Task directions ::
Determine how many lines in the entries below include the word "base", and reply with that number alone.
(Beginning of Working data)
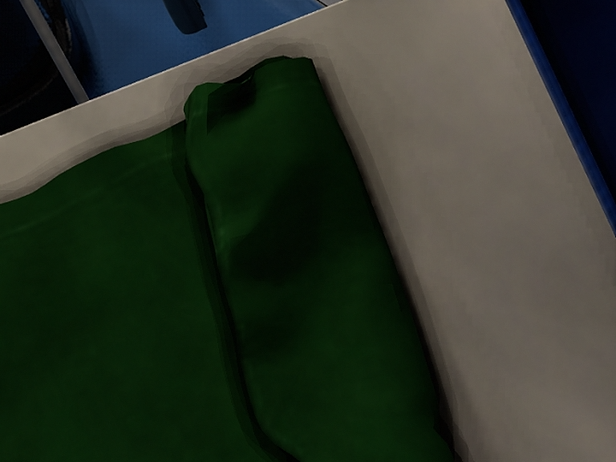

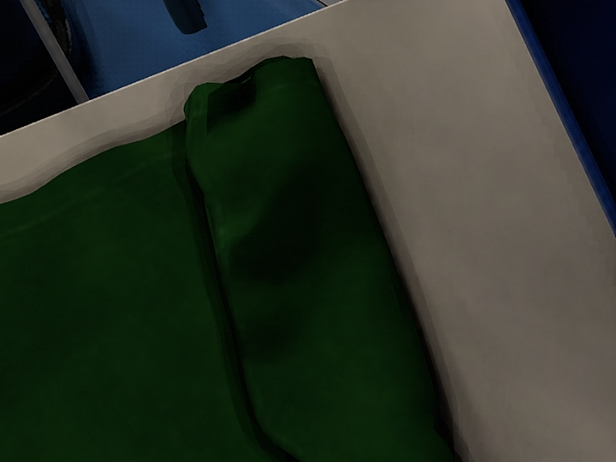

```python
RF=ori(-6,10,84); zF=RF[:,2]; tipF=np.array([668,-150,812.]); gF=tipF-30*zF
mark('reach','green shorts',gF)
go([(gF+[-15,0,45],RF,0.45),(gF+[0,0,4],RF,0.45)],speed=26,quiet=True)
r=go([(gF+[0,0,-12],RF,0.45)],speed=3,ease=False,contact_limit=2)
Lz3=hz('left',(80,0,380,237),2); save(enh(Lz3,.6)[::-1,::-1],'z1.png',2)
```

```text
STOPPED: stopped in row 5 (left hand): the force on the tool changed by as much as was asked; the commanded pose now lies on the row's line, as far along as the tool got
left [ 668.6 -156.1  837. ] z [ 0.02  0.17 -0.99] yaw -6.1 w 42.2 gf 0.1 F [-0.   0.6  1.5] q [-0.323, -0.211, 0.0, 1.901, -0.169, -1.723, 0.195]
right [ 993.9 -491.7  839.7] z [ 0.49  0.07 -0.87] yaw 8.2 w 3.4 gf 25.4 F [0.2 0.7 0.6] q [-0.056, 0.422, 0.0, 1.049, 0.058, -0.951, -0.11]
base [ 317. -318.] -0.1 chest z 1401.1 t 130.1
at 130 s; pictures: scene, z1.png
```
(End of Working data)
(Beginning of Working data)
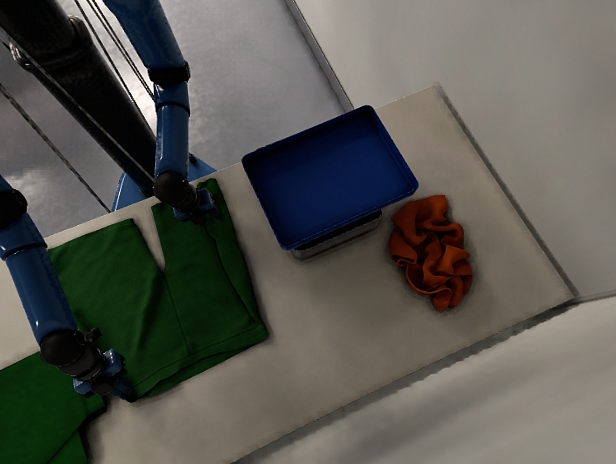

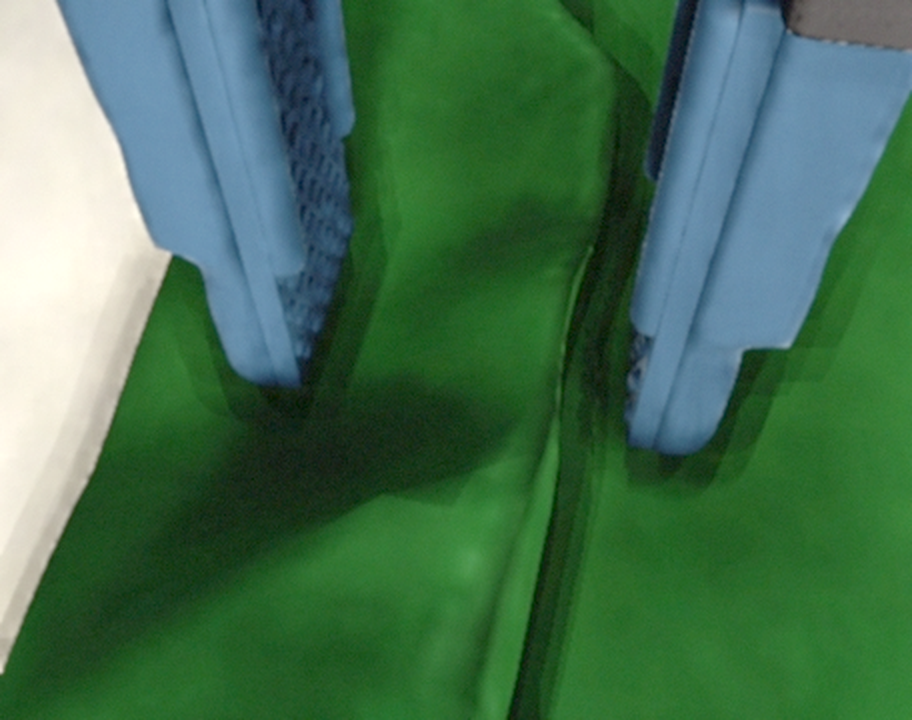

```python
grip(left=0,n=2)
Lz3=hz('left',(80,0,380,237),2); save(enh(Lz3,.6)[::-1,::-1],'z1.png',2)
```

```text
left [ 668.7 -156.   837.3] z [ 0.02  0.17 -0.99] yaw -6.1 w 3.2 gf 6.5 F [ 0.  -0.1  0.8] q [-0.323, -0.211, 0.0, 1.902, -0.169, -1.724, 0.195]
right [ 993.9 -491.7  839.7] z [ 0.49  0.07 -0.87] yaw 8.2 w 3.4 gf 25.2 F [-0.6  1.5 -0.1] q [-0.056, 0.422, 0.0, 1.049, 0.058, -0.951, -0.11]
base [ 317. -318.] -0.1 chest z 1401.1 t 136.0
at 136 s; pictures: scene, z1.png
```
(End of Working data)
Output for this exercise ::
2